Sono passati dodici giorni da quando catastrofiche inondazioni improvvise hanno scavato una cicatrice fangosa nella Spagna orientale, uccidendo più di 200 persone e sporcando le case di altre migliaia.
Le scene apocalittiche parlano del potere terrificante della natura scatenato in tutta la sua furia.
Era come se uno tsunami, invece di sollevarsi dalle profondità dell’oceano e schiantarsi sulla riva, fosse stato riversato da un vendicativo dio del cielo, imperversando nei villaggi sonnolenti e nei quartieri ordinari.
Il selvaggio fiume appena nato colse migliaia di persone alla sprovvista, scagliò automobili come giocattoli e demolì gli edifici più vicini alle rive del canale normalmente asciutte, che a loro volta furono lasciate allargate con bordi frastagliati.
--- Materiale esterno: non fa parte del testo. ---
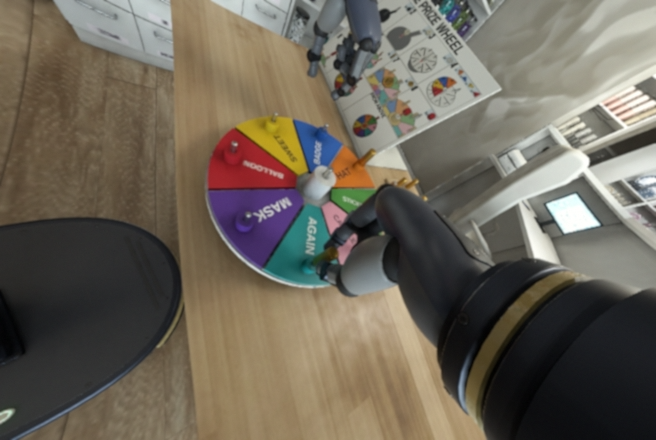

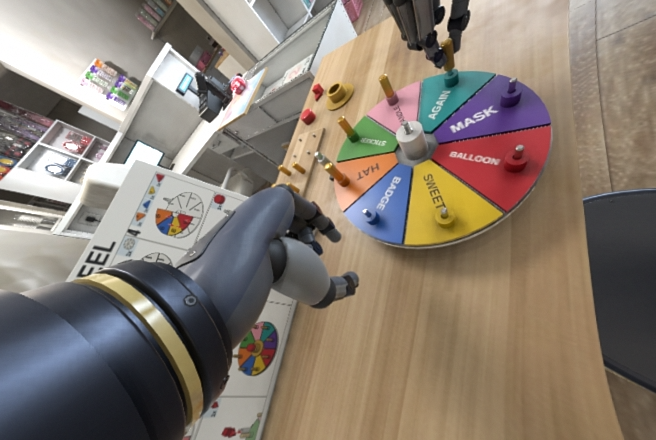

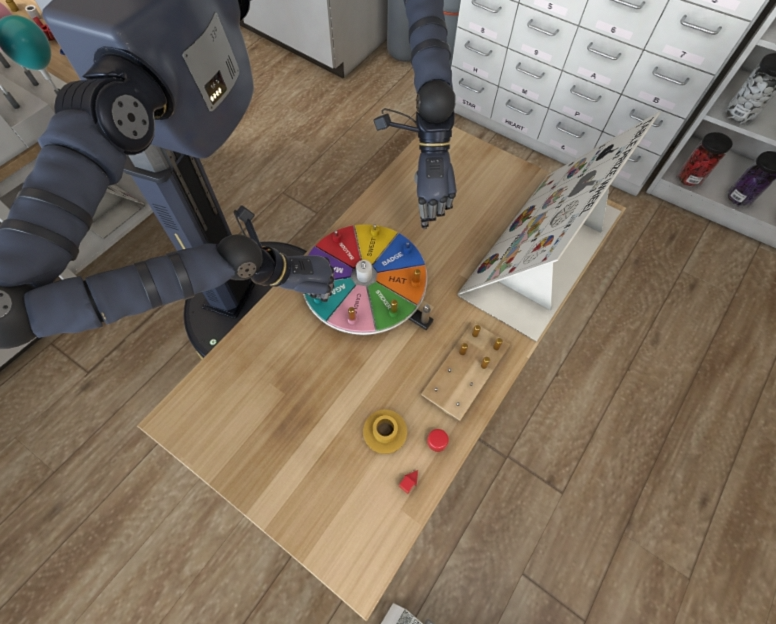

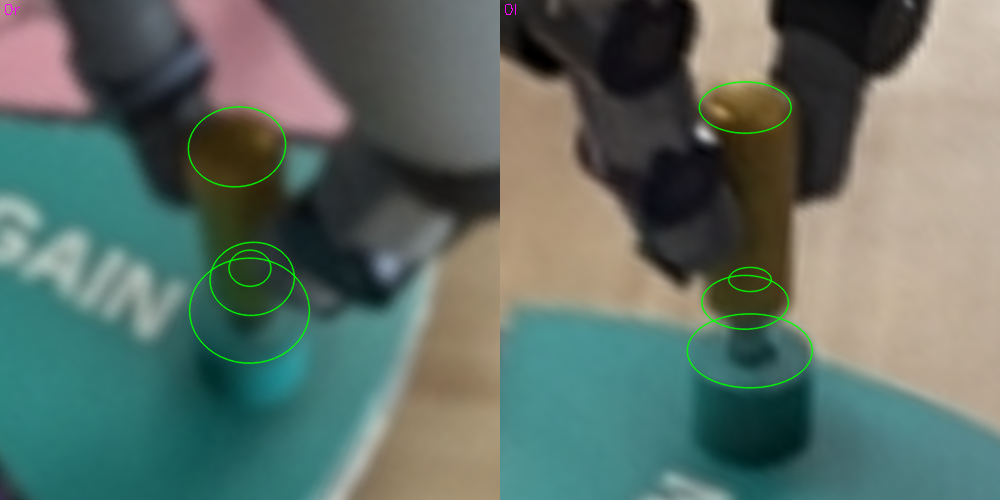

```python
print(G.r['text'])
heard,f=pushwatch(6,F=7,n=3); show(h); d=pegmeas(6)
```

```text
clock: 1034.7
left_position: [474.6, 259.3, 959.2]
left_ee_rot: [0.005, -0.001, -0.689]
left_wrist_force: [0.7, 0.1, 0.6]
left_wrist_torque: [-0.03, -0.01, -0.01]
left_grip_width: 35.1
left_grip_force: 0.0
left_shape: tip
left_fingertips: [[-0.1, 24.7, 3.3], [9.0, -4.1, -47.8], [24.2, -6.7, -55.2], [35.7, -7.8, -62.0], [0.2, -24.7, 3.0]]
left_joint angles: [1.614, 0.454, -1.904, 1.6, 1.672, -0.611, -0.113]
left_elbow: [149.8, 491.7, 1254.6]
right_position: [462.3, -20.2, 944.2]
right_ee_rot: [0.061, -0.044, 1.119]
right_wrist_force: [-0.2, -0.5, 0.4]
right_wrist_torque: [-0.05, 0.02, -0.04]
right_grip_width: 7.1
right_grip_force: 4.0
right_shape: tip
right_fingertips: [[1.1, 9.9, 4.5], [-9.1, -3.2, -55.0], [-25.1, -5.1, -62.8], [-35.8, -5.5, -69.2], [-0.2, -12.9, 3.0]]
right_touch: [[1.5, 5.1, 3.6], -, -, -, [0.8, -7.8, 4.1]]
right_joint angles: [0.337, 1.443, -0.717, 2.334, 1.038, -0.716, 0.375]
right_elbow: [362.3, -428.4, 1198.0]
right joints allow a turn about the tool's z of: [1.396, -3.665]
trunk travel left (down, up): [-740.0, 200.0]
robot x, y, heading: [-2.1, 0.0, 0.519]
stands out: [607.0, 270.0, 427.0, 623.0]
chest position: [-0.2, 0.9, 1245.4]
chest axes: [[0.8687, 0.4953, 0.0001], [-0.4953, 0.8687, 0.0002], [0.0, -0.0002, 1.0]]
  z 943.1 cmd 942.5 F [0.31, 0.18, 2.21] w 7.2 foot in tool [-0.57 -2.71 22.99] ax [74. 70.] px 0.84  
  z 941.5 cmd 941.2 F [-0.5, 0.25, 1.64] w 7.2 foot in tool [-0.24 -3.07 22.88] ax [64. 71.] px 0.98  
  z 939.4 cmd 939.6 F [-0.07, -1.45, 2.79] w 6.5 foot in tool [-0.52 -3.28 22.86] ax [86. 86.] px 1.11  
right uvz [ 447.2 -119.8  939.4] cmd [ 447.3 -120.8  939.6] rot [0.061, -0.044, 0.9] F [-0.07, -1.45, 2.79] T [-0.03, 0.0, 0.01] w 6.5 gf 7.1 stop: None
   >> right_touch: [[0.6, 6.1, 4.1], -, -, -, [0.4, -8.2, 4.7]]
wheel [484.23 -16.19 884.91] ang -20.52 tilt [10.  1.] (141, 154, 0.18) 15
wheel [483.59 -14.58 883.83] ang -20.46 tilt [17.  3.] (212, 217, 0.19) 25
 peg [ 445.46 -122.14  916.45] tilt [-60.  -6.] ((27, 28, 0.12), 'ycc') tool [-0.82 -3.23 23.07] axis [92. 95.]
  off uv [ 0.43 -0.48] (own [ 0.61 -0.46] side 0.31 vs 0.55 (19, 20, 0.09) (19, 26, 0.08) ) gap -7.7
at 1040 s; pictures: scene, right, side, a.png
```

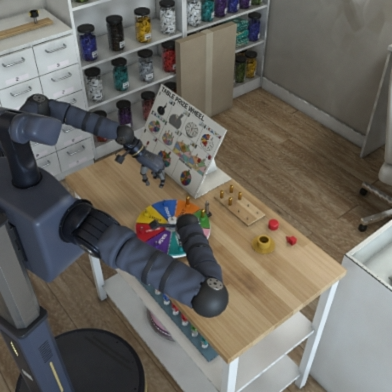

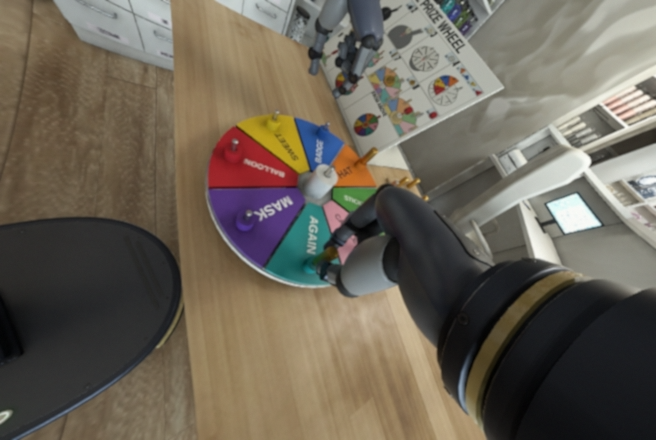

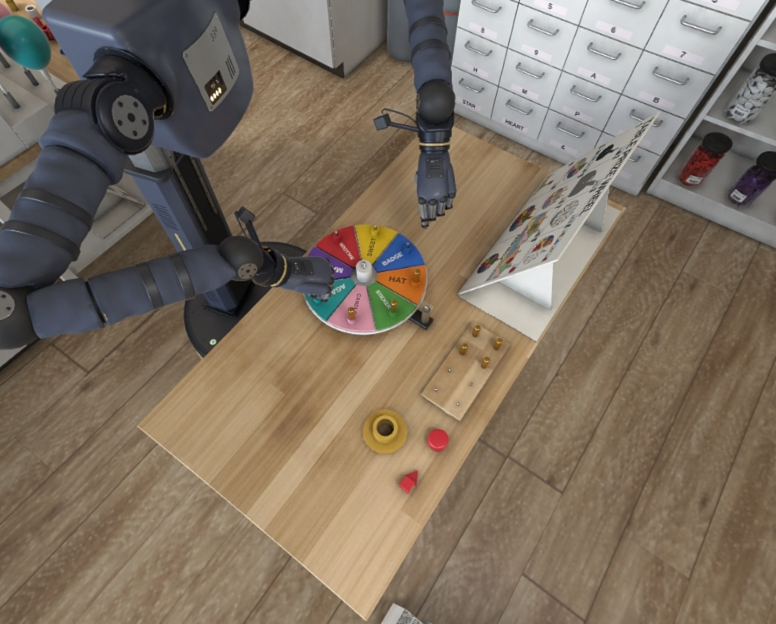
I sopravvissuti affermano che ci sono voluti solo 15 minuti perché un canale di drenaggio, cruciale nel disastro, passasse da vuoto a traboccante. Le case adiacenti hanno incanalato l’acqua impetuosa, espandendo la sua onda d’urto. Le autorità regionali non sono riuscite ad allertare le persone in tempo e, in alcune località, non c’è stata nemmeno la pioggia a mettere in guardia, amplificando il caos.
In seguito, le strade sembrano essere state riportate indietro al medioevo, coperte da strati di fango che oscuravano ogni scorcio di pavimentazione o ciottoli.
Tutto al piano terra è stato trasformato in spazzatura in pochi minuti quando l’acqua ha fatto irruzione nelle case. Mobili, vestiti, giocattoli, foto, cimeli… nulla è stato risparmiato.
Il sentimento di abbandono di molti residenti si è trasformato in rabbia, spingendo il re di Spagna e il primo ministro a lanciare grumi di fango quando hanno visitato la zona devastata.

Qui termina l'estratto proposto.